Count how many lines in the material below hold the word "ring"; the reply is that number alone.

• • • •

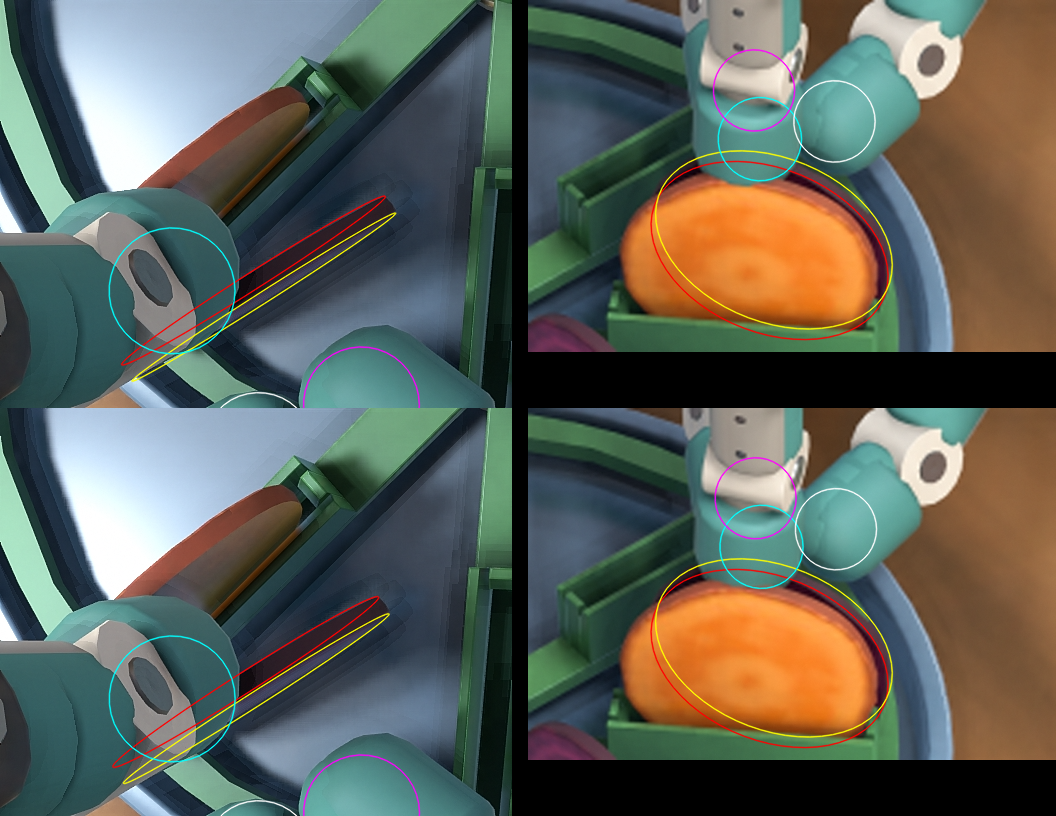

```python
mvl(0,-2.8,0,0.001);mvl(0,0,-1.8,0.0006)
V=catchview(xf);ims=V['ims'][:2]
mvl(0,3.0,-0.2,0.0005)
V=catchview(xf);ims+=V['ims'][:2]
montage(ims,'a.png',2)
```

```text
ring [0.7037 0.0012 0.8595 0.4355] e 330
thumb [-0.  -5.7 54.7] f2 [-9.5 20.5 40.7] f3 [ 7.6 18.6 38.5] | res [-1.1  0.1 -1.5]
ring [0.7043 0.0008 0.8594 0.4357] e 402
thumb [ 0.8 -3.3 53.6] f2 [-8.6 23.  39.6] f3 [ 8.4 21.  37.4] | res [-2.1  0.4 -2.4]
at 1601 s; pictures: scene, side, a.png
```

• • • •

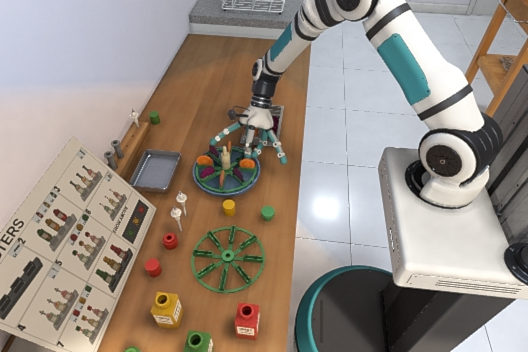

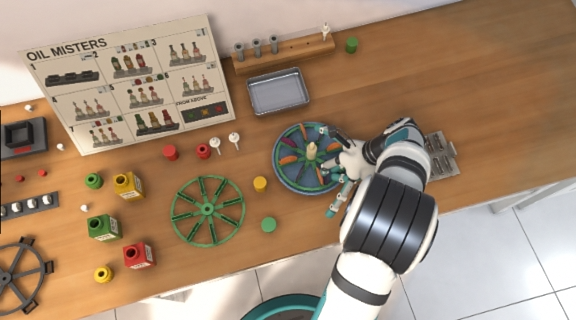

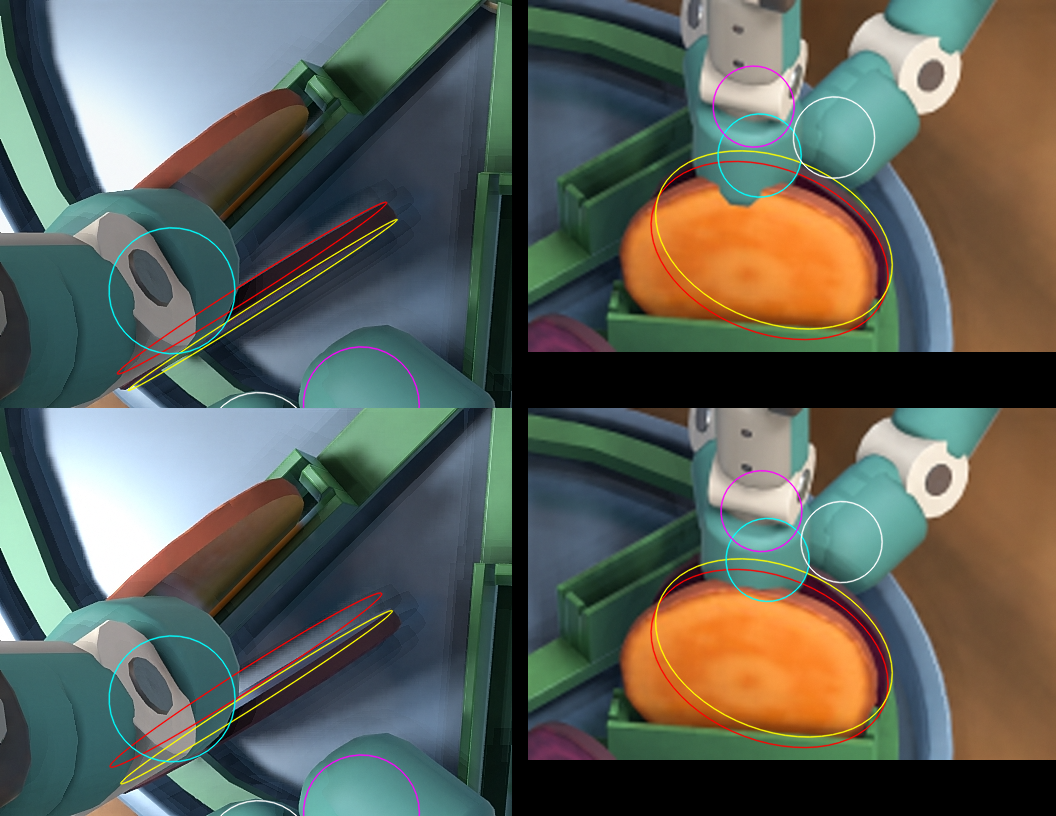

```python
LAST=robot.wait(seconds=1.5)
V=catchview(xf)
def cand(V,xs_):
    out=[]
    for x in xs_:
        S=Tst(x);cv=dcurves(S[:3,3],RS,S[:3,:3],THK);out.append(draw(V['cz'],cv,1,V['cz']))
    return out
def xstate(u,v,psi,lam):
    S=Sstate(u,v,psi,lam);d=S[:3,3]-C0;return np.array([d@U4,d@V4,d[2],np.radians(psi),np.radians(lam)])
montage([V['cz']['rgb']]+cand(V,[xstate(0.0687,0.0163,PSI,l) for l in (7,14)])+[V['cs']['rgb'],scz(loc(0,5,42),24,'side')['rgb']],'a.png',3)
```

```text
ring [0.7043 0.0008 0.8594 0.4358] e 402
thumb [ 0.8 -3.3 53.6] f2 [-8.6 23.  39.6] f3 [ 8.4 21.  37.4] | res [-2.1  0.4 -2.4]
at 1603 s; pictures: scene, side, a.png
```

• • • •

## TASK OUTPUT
3